2026 Utrecht explosions
- Date: 15 January 2026
- Time: 15:30 (CET)
- Location: Utrecht, Netherlands;
- Type: Explosion

= 2026 Utrecht explosions =

Explosions in the Netherlands

On 15 January 2026 at 3:30pm, multiple explosions were reported in the city of Utrecht, Netherlands. Initial reports say one building was destroyed and there have been multiple injuries. Neighbouring buildings have had their roofs blown off and the explosion has left glass on the street. The explosion caused a fire and an emergency hospital was set up in the area.

== Explosions ==

On 15 January 2026, one or more explosions occurred in the Visscherssteeg in the historic city centre of Utrecht at around 15:30 local time, followed by a large fire. The blasts caused significant structural damage, with multiple buildings partially or completely collapsing and surrounding properties sustaining heavy damage. The force of the explosions shattered windows, displaced roof tiles, and scattered debris across nearby streets, prompting authorities to cordon off a wide area.

Emergency services rapidly deployed in large numbers, including firefighters, police, medical teams, and specialized urban search and rescue units. Due to the instability of the damaged buildings and the ongoing fire, responders were initially unable to enter some structures and instead fought the blaze from the outside. Drones and search dogs were used to assess the situation and search for possible victims trapped under rubble, while nearby residents were evacuated and accommodated elsewhere.

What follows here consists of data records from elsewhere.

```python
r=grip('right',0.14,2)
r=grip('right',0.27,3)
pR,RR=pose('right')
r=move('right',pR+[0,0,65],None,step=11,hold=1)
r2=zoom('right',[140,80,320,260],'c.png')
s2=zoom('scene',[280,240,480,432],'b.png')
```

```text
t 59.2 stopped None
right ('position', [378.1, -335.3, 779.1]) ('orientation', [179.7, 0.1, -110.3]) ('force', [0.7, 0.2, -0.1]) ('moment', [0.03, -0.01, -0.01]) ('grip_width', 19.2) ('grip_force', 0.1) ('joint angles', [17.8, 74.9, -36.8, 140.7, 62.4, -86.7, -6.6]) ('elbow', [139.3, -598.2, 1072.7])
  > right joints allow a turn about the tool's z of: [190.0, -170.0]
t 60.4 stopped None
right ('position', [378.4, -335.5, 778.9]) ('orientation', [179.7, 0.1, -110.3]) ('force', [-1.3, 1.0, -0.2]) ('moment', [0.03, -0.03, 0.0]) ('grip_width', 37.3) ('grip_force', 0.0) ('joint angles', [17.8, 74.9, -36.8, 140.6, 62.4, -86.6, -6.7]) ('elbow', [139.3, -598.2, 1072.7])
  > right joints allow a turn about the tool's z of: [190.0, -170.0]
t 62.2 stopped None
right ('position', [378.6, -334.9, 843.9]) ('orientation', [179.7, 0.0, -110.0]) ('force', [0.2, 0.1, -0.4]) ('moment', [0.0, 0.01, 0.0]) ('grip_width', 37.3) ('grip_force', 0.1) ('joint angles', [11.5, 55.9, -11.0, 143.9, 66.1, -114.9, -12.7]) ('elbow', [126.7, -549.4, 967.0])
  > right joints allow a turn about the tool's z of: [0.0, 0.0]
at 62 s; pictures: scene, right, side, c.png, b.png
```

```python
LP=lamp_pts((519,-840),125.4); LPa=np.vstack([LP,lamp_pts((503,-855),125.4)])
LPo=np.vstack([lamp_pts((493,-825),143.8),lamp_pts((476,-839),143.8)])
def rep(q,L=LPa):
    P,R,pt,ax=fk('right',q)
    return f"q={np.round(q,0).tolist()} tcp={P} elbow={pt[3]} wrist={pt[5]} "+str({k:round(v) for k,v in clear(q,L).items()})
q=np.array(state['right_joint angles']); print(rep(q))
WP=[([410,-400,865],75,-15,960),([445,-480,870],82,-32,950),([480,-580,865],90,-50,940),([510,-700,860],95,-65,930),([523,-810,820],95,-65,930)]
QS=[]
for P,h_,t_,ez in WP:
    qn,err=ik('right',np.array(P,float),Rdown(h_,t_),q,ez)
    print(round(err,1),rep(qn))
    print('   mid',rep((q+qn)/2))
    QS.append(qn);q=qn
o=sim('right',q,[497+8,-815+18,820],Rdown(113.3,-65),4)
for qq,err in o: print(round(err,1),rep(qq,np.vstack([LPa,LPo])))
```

At least four people were reported injured, all with minor injuries, and no fatalities were confirmed. Although early reports raised concerns about possible victims trapped beneath collapsed buildings, searches with dogs and rescue teams did not find any casualties under the debris. Authorities later indicated that the most heavily affected buildings were likely unoccupied at the time of the explosions, contributing to the limited number of injuries.

Witnesses described hearing one or more extremely loud blasts, with some reporting that the ground shook and that chaos ensued in the streets immediately afterward. People fled buildings, some injured by shattered glass, while emergency services urged the public to stay away from the area. The fire that followed the explosions produced heavy smoke visible across the city, and it took several hours for firefighters to bring the situation under control.

Initial assessments suggested that a gas leak may have been involved, as a gas odor had been reported in the area prior to the explosions. However, authorities emphasized that the exact cause remained under investigation, and while a criminal act was considered unlikely, it had not been definitively ruled out in the immediate aftermath.

== Aftermath ==
The explosions attracted widespread international media attention, with footage and reports appearing in major global outlets. Images of the fire, destruction, and emergency response were broadcast worldwide, highlighting the scale of the incident and its impact on the historic city center of Utrecht.

In the immediate aftermath of the explosions, significant damage was recorded in the Visscherssteeg area, with one building collapsing and several surrounding structures deemed unsafe. Multiple homes and businesses suffered extensive damage, forcing residents to evacuate. Around twenty people were unable to return to their homes in the weeks following the incident, with some expected to be displaced for months. Temporary accommodation was arranged, and the affected area remained partially closed and under security while investigations and safety assessments continued.

Cleanup and recovery operations began shortly after the incident, including the demolition of buildings that could not be salvaged. By mid-March, local authorities reported that the surrounding streets had largely been reopened to the public. Despite this progress, the material damage to homes and businesses was described as extensive, with reconstruction expected to take considerable time.

Authorities launched multiple investigations into the cause of the explosions. The Dutch Safety Board (Onderzoeksraad voor Veiligheid, OVV) announced a broader inquiry into the risks associated with gas explosions, using the Utrecht incident as a case study alongside similar events elsewhere in the Netherlands. At the same time, the Public Prosecution Service continued its own investigation, and officials stated that it had not yet been definitively established whether the explosion was caused by a gas leak, although this was considered a likely scenario by experts and network operators.

The emergency response to the disaster was later described as highly coordinated, with multiple emergency call centers handling a surge in emergency calls and distributing workload across the national system. Authorities scaled up response levels rapidly, deploying additional emergency units, medical teams, and logistical support. The intensity of the initial response gradually subsided after several hours, as the situation came under control and a clearer overview of the incident was established.